Nonlinear filtering: Unscented Kalman filter

The unscented Kalman filter describes another method for approximating the process of non-linear Bayes filtering. In this article, we will derive the corresponding equations directly from the general Bayes filter. Furthermore, we will get to know a different way to think about the unscented transform. If you haven’t read the introduction, I would recommend to read it first. Before we dive into the derivation, let’s try to state the main idea behind the unscented Kalman filter.

The unscented Kalman filter approximates the Bayes filter by approximating the system and observation equations locally. A set of probe points is used to infer the local behavior of the function around the current estimate.

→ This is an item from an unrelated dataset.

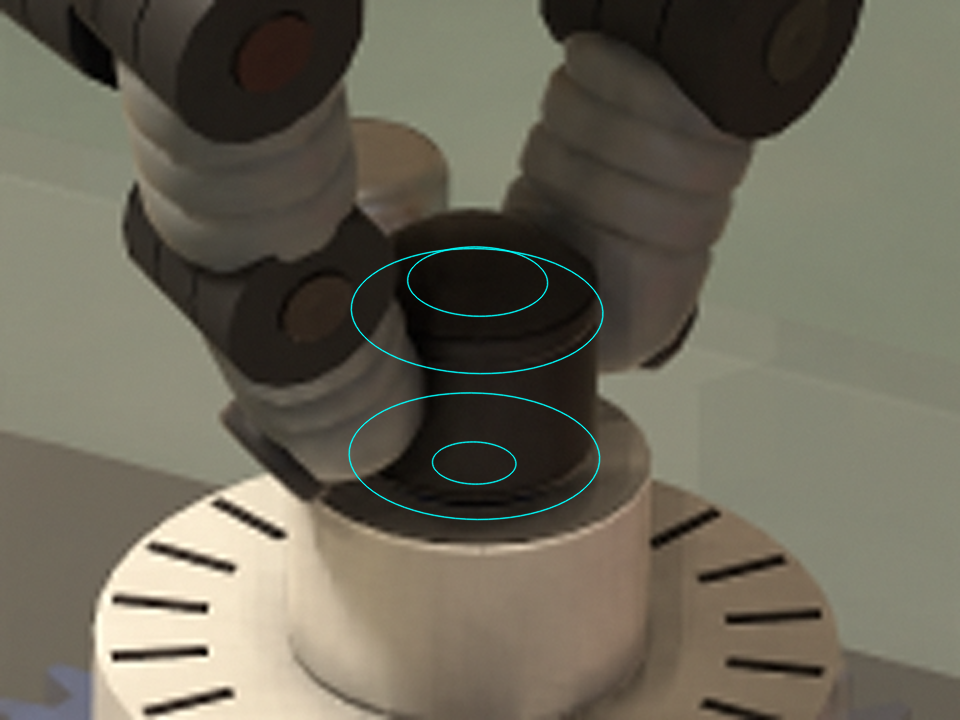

When I first learned about the unscented Kalman filter, it seemed that it was not derived from the general Bayes filter

$$\text{Bayes filter} \to \text{nonlinear models} \to \text{unscented Kalman filter,}$$

but rather directly from the Kalman filter

$$\text{Kalman filter} \to \text{nonlinear models} \to \text{unscented Kalman filter}.$$

In this post, I want to explore how to derive the unscented Kalman filter from general Bayes filter directly. But there is one catch, to obtain the equations of the unscented Kalman filter, you have to do some steps that seem hard to justify. It is totally possible, that there are deep thoughts behind it, but my limited scope is preventing me to identify them. Nonetheless, I will start to derive a different version of the unscented Kalman filter that is in some regards more principled. In the end, I will adjust this version to match the normal unscented Kalman filter.

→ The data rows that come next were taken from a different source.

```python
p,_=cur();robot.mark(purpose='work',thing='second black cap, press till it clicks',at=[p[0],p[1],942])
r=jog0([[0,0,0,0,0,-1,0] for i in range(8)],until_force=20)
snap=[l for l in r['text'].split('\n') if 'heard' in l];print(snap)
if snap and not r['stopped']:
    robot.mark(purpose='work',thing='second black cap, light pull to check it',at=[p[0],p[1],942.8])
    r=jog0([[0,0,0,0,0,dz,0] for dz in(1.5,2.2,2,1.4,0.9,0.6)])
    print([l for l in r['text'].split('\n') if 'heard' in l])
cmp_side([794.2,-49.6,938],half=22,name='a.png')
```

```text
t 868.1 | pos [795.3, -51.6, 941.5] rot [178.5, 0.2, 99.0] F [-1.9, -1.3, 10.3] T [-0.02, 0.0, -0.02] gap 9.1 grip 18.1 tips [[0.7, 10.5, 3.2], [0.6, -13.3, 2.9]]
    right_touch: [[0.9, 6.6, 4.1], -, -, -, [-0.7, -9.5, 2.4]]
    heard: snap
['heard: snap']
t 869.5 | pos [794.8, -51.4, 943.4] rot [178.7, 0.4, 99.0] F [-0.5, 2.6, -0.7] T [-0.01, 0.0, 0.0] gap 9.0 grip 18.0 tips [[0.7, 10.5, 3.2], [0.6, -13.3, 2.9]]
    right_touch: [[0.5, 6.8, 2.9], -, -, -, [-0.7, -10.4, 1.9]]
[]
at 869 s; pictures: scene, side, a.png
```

Let’s start with the derivation!

Derivation

First of all, if we want to apply the unscented Kalman filter, we assume that we have nonlinear models with additive noise

$$\begin{align} p(x_{t+1}|x_{t}, u_{t}) &= \mathcal{N}(x_{t+1}|f(x_t, u_t), Q_t) \\ p(y_t|x_t) &= \mathcal{N}(y_t|h(x_t), R_t). \end{align}$$

Unlike the extended Kalman filter, which is based on linearization, the unscented Kalman filter is based around the unscented transform. In simplest terms, if you want to transform a Gaussian distribution

$$p(x) = \mathcal{N}(y|\mu, \Sigma)$$

through a nonlinear function, it will give you an estimate of the resulting mean and covariance.

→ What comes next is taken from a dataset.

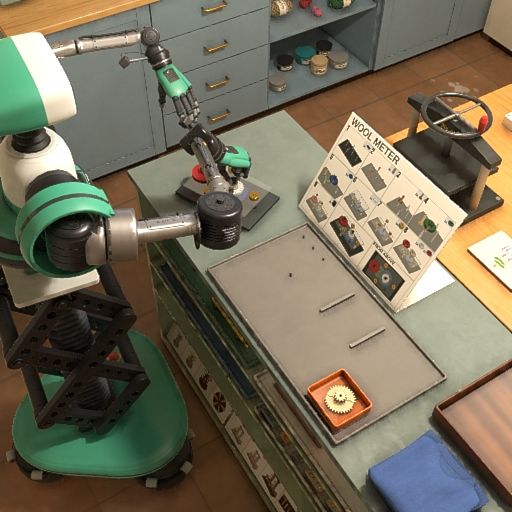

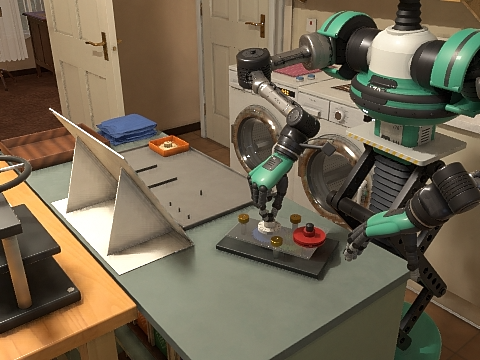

For the derivation of the equations of unscented Kalman filter, I will state the unscented transform in a slightly different form, which I will call the joint probability interpretation of the unscented transform.

Joint probability interpretation of the unscented transform

In this section, we explore an interpretation of the unscented transform in terms of the joint probability. We are in a setting with a Gaussian conditional distribution with nonlinear mean and constant variance

$$p(y|x) = \mathcal{N}(y|f(x),B)$$

and a Gaussian prior \(p(x) = \mathcal{N}(y|\mu, \Sigma) \).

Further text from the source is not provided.